IMG-20180810-WA0030di ROBERTO PISANI –  Italia: un paese di democristiani. Sembra passato un secolo dalla caduta della Prima Repubblica, vista la velocità con cui cambia la politica. Prima di tangentopoli l’Italia era governata da un pentapartito composto da DC, PSI, PSDI, PRI E PLI. Sigle pressochè sconosciute ai giovani rampolli politici, ma conosciutissime a chi ha qualche anno di battaglie in più sulle spalle e qualche capello in meno.
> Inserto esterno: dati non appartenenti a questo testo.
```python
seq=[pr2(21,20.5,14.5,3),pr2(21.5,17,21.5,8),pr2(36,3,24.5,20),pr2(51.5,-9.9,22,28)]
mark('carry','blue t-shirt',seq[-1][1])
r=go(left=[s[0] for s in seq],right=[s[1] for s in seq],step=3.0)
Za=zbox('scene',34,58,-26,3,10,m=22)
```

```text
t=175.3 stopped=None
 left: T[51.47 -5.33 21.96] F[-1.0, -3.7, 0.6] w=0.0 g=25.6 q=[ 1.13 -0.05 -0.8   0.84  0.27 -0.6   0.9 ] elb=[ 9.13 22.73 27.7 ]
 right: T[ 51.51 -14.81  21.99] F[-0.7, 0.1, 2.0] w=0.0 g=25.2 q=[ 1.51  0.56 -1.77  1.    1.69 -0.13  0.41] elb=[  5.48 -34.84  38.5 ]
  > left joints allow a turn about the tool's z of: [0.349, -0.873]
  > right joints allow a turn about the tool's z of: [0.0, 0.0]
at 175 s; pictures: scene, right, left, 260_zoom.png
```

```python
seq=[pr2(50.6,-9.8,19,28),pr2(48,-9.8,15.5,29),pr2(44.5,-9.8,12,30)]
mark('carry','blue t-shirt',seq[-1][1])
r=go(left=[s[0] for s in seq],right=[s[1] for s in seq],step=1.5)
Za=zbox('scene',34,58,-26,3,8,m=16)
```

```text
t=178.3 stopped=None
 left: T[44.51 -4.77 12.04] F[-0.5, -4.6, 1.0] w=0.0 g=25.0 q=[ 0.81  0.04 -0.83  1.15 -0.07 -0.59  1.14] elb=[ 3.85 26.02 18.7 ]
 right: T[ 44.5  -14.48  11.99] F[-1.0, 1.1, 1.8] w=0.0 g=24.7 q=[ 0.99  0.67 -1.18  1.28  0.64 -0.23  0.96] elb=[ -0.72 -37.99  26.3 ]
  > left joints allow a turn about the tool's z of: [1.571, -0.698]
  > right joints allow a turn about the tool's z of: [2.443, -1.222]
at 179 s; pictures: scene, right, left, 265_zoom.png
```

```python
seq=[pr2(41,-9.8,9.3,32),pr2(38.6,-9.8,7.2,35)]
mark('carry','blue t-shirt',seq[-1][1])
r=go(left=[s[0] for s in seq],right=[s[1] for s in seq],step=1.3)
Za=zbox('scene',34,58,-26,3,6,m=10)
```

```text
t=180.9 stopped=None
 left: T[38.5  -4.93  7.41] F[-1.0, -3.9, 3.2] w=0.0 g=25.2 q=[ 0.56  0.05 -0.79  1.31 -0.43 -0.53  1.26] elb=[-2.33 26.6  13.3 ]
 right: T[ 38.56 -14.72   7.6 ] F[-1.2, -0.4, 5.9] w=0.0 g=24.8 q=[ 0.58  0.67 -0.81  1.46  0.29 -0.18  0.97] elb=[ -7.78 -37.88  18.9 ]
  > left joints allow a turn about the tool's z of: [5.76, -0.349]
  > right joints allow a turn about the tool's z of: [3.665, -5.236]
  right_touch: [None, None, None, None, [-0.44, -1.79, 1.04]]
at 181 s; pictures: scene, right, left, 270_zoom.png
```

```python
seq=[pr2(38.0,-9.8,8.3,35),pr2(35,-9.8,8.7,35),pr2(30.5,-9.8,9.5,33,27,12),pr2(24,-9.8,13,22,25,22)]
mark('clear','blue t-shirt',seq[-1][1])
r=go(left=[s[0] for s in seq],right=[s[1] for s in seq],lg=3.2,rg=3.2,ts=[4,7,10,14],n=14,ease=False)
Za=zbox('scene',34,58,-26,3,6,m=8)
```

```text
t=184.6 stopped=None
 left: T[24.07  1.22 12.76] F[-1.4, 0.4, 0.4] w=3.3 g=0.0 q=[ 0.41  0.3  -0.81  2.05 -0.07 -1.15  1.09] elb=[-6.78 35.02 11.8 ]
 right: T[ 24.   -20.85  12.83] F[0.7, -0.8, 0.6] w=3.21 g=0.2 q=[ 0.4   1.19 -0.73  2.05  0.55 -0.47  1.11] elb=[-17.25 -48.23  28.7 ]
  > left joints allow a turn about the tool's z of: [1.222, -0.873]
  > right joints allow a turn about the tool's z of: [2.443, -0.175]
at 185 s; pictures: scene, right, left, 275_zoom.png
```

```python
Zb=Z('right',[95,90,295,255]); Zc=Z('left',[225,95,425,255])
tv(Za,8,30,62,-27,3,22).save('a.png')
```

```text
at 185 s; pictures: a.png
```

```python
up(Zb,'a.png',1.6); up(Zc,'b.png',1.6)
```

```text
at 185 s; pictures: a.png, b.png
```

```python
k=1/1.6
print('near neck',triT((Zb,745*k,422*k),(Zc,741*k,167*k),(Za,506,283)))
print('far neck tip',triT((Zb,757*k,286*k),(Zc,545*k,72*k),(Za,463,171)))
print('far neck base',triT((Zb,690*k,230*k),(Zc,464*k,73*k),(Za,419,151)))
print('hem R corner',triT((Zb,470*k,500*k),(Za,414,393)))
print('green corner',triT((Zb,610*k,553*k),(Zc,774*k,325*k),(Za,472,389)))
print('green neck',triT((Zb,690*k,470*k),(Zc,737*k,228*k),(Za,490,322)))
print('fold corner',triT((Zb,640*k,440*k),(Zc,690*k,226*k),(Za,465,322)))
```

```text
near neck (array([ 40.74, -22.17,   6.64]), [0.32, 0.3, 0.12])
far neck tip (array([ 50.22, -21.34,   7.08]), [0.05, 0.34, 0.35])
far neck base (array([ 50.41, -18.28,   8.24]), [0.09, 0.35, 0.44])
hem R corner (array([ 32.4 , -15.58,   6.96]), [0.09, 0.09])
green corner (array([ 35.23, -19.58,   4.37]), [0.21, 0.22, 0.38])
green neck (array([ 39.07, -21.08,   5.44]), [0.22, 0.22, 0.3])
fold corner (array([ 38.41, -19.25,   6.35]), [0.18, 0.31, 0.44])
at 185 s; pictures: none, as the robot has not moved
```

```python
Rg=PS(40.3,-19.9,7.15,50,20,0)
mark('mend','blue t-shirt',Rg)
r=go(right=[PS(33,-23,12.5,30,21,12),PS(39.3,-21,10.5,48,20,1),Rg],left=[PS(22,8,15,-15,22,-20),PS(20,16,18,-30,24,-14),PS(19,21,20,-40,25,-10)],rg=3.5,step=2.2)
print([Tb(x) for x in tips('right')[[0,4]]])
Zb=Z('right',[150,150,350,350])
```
Eppure questi partiti hanno fatto il bello e il cattivo tempo, politicamente ed amministrativamente parlando, con l’intento di fermare l’avanzata di quello che era, allora, il partito del popolo, dei lavoratori, ossia il PCI, che rappresentava il rischio di interferenze sovietiche nello stato che ospita il Vaticano. Non si poteva fare.

Poi scoppia lo scandalo tangentopoli dove rimangono invischiati praticamente tutti i partiti, Lega compresa.

E allora bisogna correre ai ripari, salvaguardare gli interessi, rifarsi una verginità, cercare degli agnelli da sacrificare. Si deve dare una parvenza di cambiamento. Si cambia qualche faccia, qualche nome.

E ci si inventa il bipolarismo. Ma come? In una nazione dai mille partitini? E i democristiani che costituivano, stando ai voti, la maggioranza degli elettori? Che fine sono destinati a fare, in uno stato dove, nei paesi, i parroci contano più dei sindaci?

Il bipolarismo? Destra contro sinistra? Suona come una bestemmia in chiesa in uno stato centrista e cattolico come l’Italia. E allora si fa una variante tutta italiana: il centrodestra contro il centrosinistra. E allora i democristiani? Semplice: un po’ di qua e un po’ di la, così chiunque vinca loro ci sono sempre. Ed è molto più facile il salto della quaglia tra uno schieramento e l’altro.

E cosa comporta questa nuova condizione politica? Che i piccoli partiti o si schierano da una o dall’altra oppure sono destinati a sparire, aiutati in questo da una legge elettorale maggioritaria o falsa proporzionale con l’aggiunta della spada di Damocle della soglia di sbarramento. Tutto questo per dare governabilità, ci dicono. Peccato che la storia ha dimostrato l’esatto contrario: i governi della cosiddetta seconda repubblica sono durati meno di quelli della prima.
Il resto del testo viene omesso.